Yaşım 34 hatta 35'e girmeme az kaldı. Futbola aklımın erdiği süreç 10'dur. Yani 24 yıldır Türkiye'deki futbolu takip ediyorum. Ama 24 yıl içinde ben medyanın bir takım üstüne bu denli çinkin iftiralar, yalanlar ve açık saldırılarla gittiğini görmedim. Birtakım embesiller, sinir katsayısını fırlatacak yazılar yazıyor, bazı embesiller ana-avrat küfür ediyor ve en önemlisi her gün hiç hız kesmeden yalan, yönlendirme ve aşağılama kokan haberler gazetelerde, televizyonlarda ve internet sitelerinde yer alıyor. Cidden yapılanları isimlendirmek konusunda güçlük yaşıyorum.

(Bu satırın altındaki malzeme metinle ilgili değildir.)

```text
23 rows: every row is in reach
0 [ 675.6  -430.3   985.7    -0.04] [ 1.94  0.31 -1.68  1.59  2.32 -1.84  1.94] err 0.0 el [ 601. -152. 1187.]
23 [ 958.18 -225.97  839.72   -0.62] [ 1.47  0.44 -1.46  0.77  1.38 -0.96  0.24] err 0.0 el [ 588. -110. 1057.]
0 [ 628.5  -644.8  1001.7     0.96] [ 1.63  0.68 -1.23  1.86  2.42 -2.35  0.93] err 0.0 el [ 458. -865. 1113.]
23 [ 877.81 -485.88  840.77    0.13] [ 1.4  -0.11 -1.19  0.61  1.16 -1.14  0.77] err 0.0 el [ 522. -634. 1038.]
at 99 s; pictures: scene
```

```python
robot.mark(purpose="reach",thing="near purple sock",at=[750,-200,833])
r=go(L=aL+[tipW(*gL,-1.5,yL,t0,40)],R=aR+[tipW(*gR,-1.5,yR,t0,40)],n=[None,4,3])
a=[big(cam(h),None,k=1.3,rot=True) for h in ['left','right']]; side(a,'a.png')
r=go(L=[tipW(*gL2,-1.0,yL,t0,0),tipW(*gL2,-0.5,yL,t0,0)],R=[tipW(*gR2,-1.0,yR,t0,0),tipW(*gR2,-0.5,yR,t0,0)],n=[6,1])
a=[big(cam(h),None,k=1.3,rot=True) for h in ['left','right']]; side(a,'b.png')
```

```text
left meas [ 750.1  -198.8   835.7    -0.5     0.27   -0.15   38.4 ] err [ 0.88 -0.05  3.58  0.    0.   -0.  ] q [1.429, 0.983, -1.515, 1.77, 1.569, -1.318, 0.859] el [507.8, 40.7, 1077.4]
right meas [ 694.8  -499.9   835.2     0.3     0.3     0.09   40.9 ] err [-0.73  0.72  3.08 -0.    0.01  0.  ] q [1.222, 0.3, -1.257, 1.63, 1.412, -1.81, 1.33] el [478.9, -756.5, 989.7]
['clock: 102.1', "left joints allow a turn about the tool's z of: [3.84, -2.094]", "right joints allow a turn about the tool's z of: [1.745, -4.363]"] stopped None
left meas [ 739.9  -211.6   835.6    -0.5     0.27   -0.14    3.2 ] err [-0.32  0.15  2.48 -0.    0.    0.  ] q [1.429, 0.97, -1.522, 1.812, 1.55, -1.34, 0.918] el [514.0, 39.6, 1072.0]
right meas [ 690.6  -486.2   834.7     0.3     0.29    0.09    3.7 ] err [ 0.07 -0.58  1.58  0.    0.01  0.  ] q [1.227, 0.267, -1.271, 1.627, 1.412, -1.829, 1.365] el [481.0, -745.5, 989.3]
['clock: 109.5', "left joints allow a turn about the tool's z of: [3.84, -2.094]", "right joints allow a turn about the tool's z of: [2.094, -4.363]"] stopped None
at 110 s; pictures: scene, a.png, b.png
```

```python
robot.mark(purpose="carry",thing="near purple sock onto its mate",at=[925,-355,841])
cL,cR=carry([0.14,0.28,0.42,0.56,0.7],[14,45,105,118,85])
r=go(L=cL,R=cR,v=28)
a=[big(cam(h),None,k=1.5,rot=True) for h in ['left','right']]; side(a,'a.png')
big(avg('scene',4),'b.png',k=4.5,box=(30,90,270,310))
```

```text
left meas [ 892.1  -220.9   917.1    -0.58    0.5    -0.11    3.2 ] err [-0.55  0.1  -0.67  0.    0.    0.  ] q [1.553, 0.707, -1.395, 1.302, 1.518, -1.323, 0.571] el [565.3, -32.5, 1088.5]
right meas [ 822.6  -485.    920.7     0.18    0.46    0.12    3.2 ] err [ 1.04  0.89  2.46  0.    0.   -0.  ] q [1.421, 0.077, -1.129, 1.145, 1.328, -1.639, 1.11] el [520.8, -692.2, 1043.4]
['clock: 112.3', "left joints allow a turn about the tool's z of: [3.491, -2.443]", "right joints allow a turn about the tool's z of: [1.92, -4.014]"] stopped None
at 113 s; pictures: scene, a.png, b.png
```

Yapılmak istenilen, makul bir süreliğine -mesela 3 yıl olabilir- Türkiye'de tek bir güç yaratmak. Çünkü birileri tarihe geçmek istiyor. Tarihe geçmek, stat yaptırmakla, rakibine sadece kendi aranda yaptığın maçlarla üstünlük kurmakla, mali başarıyla -ki ortada mali bir başarı yoktur borç 200 milyon dolara gelmiştir- olmuyor.

Tarih, müzenizdeki kupalara bakar ve size doğru yanıtı verir. Şimdi, başarının temel kuralına baktığım zaman, hangi yönden bakarsam bakayım benim gördüğüm manzara şu; Eşit sayıda şampiyonluk, fark atılmış Türkiye Kupası sayısı, ismi birçok kez değişen Türkiye Kupası sayısında yarı yarıya gibi bir fark var. Ve tüm bunların üstüne iki de Avrupa Kupası sıkıştırılmış. -sıkıştırılmış diyorum, çünkü birileri köşeye sıkıştı ya da bir yerlerine sıkıştırıldı-

Şimdi diyelim ki, sen arkana her türlü gücü alıp, topunu tüfeğini kuşanıp, türlü çirkinliklerle 3 yıl şampiyon olup tarihinde başaramadığın bir şeyi başardın. Bu seni mutlu edecek mi, seni izleyenleri, sana gönül verenleri mutlu edecek mi? Size mutluluklar o zaman. Ama şunu da eklemek gerekir ki, bu Haçlı zihniyeti ile başarıya ulaşılamaz.